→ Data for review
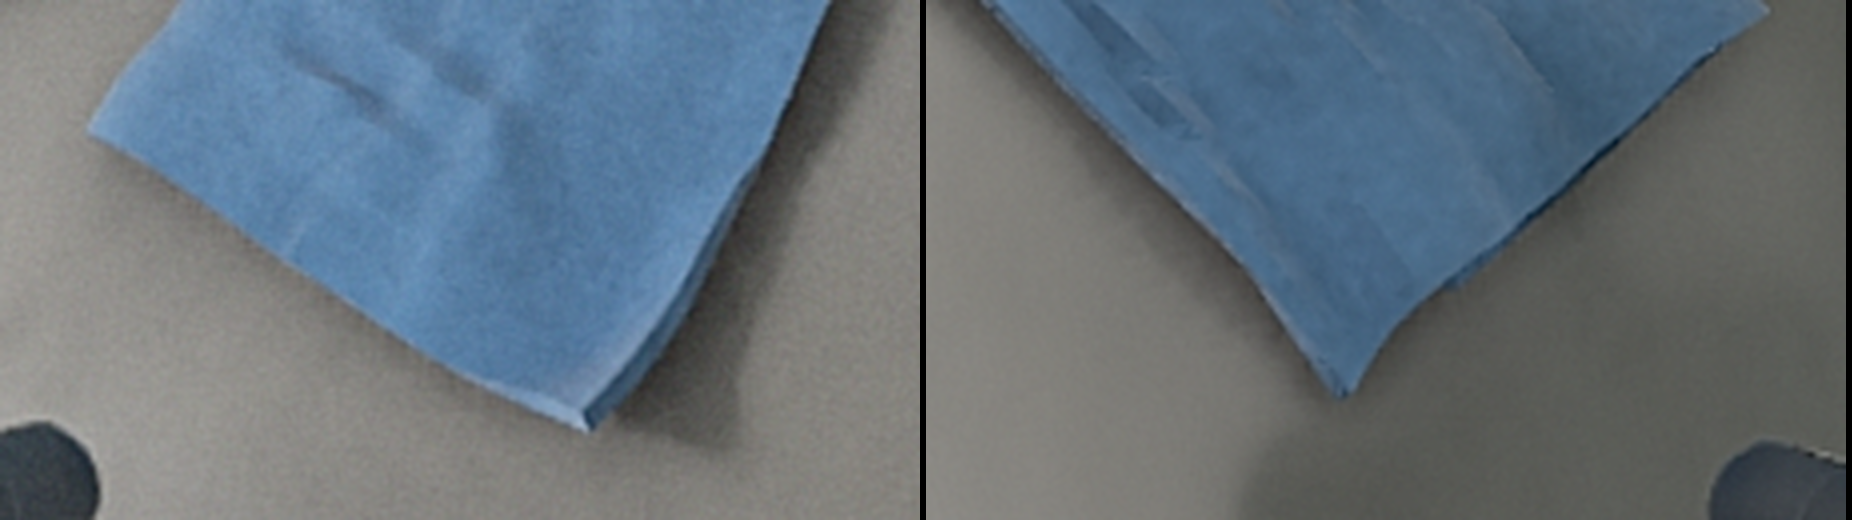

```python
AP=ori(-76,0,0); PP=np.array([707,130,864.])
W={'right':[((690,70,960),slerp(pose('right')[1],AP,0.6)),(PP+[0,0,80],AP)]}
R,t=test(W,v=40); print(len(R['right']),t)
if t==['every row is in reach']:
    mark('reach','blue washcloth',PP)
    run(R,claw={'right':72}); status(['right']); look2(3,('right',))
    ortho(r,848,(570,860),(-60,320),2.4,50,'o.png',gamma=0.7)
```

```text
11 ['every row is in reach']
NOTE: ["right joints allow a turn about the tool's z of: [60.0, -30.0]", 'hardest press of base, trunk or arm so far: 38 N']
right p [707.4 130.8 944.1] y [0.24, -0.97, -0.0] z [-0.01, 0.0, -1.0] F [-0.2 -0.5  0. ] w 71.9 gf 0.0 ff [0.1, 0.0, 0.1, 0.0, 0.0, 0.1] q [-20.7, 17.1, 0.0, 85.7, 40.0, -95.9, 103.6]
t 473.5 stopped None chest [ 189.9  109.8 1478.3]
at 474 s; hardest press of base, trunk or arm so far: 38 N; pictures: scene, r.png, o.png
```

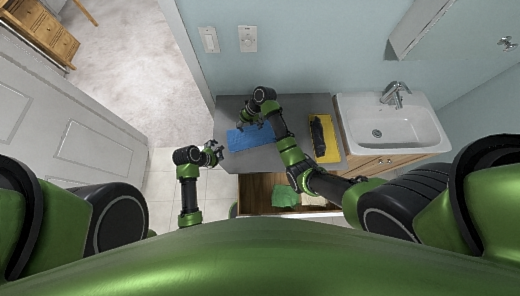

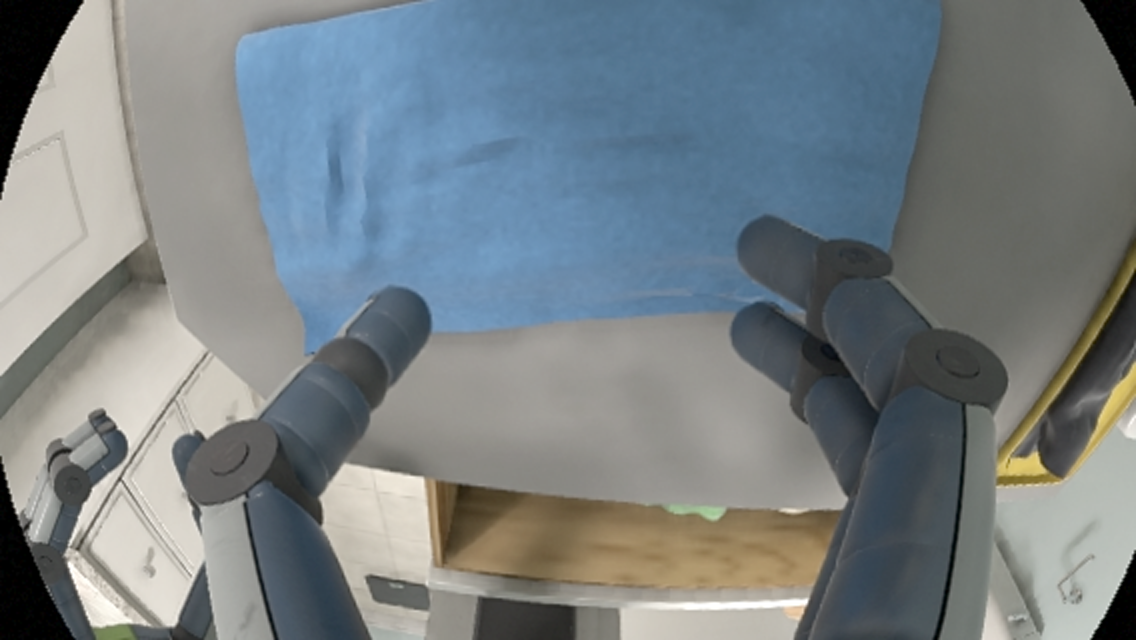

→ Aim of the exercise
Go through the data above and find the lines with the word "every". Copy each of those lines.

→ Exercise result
if t==['every row is in reach']:
11 ['every row is in reach']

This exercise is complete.